9. Il résulte de tout ce qui précède que, sans qu'il soit besoin d'examiner la fin de non-recevoir opposée en défense, Mmes D... et C... ne sont pas fondées à se plaindre de ce que, par le jugement attaqué, le tribunal administratif de Montpellier a rejeté leur demande. Par voie de conséquence, leurs conclusions d'appel à fin d'annulation de la décision implicite du directeur de l'agence régionale de santé et à fin d'injonctions ne peuvent qu'être rejetées.
Sur les frais exposés à l'occasion du litige :
10. Les dispositions de l'article L. 761-1 du code de justice administrative font obstacle à ce que soit mise à la charge de l'agence régionale de santé Occitanie, qui n'est pas, dans la présente instance, la partie perdante, la somme demandée par Mmes D... et C... au titre des frais exposés par elles et non compris dans les dépens.
D E C I D E :
Article 1er : La requête de Mme D... et de Mme C... est rejetée.

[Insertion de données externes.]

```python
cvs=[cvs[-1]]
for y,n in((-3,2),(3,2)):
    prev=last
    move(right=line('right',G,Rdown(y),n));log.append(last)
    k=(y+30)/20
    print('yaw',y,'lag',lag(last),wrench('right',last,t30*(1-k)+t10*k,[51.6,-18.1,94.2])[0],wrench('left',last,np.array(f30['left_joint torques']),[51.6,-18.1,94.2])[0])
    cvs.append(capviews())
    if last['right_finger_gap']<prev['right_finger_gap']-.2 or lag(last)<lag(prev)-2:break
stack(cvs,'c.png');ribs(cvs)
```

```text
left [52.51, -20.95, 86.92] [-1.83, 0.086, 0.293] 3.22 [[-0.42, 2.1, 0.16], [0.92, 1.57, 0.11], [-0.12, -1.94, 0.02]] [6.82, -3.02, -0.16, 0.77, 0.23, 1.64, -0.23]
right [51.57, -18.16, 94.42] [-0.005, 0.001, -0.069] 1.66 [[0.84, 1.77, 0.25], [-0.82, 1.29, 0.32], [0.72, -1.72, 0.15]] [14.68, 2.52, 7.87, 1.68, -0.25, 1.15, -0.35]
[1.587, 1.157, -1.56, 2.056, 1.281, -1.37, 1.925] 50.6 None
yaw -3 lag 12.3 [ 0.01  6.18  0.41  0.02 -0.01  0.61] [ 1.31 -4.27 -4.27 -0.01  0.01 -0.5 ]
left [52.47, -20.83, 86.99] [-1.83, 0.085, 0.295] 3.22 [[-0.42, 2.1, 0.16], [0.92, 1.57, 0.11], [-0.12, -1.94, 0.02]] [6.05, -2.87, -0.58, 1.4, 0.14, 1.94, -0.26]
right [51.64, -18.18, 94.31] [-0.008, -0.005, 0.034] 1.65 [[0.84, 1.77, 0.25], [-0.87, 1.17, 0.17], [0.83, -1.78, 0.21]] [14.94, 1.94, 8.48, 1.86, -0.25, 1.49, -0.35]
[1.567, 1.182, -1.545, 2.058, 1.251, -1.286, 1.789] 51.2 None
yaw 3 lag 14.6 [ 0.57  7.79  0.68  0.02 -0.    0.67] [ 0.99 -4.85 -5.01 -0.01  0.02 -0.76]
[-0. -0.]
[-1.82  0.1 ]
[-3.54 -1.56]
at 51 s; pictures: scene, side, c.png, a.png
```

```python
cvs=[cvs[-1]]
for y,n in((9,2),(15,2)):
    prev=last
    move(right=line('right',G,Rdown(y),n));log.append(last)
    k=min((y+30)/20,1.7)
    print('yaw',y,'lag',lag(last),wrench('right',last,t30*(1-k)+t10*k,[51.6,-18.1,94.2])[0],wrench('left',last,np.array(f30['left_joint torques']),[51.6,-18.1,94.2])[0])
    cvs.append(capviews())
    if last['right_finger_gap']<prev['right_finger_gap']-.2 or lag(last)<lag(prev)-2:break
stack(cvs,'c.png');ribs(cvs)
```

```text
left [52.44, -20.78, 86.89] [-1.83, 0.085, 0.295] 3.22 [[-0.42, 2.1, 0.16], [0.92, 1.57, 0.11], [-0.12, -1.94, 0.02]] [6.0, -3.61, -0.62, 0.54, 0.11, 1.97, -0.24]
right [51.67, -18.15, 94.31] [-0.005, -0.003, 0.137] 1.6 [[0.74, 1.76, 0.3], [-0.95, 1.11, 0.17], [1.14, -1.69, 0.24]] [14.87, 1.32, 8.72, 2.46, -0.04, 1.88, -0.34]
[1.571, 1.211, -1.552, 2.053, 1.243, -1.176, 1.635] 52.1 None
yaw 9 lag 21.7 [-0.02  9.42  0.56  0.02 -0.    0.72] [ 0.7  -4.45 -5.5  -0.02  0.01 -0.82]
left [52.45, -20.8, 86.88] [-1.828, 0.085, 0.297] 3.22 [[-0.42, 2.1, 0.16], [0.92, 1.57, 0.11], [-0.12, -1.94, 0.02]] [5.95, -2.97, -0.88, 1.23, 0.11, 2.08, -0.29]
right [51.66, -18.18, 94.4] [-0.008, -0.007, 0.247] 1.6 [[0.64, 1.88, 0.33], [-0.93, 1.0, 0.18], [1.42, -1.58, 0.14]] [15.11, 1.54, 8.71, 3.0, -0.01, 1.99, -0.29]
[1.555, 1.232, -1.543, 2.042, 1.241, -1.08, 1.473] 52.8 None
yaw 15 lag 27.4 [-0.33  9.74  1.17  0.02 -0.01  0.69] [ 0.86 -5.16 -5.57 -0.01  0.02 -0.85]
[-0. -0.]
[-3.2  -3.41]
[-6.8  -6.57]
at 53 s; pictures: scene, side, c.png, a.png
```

Article 2 : Le présent arrêt sera notifié à Mme A... D..., à Mme B... C... et à l'agence régionale de santé Occitanie.
Délibéré après l'audience du 8 octobre 2024, à laquelle siégeaient :
Mme Geslan-Demaret, présidente de chambre,
Mme Teuly-Desportes, présidente assesseure,
Mme Dumez-Fauchille, première conseillère.
Rendu public par mise à disposition au greffe le 22 octobre 2024.
La rapporteure,
V. Dumez-Fauchille
La présidente,
A. Geslan-Demaret La greffière,
M-M. Maillat
La République mande et ordonne à la ministre de la santé et de l'accès aux soins en ce qui la concerne ou à tous commissaires de justice à ce requis en ce qui concerne les voies de droit commun contre les parties privées, de pourvoir à l'exécution du présent arrêt.